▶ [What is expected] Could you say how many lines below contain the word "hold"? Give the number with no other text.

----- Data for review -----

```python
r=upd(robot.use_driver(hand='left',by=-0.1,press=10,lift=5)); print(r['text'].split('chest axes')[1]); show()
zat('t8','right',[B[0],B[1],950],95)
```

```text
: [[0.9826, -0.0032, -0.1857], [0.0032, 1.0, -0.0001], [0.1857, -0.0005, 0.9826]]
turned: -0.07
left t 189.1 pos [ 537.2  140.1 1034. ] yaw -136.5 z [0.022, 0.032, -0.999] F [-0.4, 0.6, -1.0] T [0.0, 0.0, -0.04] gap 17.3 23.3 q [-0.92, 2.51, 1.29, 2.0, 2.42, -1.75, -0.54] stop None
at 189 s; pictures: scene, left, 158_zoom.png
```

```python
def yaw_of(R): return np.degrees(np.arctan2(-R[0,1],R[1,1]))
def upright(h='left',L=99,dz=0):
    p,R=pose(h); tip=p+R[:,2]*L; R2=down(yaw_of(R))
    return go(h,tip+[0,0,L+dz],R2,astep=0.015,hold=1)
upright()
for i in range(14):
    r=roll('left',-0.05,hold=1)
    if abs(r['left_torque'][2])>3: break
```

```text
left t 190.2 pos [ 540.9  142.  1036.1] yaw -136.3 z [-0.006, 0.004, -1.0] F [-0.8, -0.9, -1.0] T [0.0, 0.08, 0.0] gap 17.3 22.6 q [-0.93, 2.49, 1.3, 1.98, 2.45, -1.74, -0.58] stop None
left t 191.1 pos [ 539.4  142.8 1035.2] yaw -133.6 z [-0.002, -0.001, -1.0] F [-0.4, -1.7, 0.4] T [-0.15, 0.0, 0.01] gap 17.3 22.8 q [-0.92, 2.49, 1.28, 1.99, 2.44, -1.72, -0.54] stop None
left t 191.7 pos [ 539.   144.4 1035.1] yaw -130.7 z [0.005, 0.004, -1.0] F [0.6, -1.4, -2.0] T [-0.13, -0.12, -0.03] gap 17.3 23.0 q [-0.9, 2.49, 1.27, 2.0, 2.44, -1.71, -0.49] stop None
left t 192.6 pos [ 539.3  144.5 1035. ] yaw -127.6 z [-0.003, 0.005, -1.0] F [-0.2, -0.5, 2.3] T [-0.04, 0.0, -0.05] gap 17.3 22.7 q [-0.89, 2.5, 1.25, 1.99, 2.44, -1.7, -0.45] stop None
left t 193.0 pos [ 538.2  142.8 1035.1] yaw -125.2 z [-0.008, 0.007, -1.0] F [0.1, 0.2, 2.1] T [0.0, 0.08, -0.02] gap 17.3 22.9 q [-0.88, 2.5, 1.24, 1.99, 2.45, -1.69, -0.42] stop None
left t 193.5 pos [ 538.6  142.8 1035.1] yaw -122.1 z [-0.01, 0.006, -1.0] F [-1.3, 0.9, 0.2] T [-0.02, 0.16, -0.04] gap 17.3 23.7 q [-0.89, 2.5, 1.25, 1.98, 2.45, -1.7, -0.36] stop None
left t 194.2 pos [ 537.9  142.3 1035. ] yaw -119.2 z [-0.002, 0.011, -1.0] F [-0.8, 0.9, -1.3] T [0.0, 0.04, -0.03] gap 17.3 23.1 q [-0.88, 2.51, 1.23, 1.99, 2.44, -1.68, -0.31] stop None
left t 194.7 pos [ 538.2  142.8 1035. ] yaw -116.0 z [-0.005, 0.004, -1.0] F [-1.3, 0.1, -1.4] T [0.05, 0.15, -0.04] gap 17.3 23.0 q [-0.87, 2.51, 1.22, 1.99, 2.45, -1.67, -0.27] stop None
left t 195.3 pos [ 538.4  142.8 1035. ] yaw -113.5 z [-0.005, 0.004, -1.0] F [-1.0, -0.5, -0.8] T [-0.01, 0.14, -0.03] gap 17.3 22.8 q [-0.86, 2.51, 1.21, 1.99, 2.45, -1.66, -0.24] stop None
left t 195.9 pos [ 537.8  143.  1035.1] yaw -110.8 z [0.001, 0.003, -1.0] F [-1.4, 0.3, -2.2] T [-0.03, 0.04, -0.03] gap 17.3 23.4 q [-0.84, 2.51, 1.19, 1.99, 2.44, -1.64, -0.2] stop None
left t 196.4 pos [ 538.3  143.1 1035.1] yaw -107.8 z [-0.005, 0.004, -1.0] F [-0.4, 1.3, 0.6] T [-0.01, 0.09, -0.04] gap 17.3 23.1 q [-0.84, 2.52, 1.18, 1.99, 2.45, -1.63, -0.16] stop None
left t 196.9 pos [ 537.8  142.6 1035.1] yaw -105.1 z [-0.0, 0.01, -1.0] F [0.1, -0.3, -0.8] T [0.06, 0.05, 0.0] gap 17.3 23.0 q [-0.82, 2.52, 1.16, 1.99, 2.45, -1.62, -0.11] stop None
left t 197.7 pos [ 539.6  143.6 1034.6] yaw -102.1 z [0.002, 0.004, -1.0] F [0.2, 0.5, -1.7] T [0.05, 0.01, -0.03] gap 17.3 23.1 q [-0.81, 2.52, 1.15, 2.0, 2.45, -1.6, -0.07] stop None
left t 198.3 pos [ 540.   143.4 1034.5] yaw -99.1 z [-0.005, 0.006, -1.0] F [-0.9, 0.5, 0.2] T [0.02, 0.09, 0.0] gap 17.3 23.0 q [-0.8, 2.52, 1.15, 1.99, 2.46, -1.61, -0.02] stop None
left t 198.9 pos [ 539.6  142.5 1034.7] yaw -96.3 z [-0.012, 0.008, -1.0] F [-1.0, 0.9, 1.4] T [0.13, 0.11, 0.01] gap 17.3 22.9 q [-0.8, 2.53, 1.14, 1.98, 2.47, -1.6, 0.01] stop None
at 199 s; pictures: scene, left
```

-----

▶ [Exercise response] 2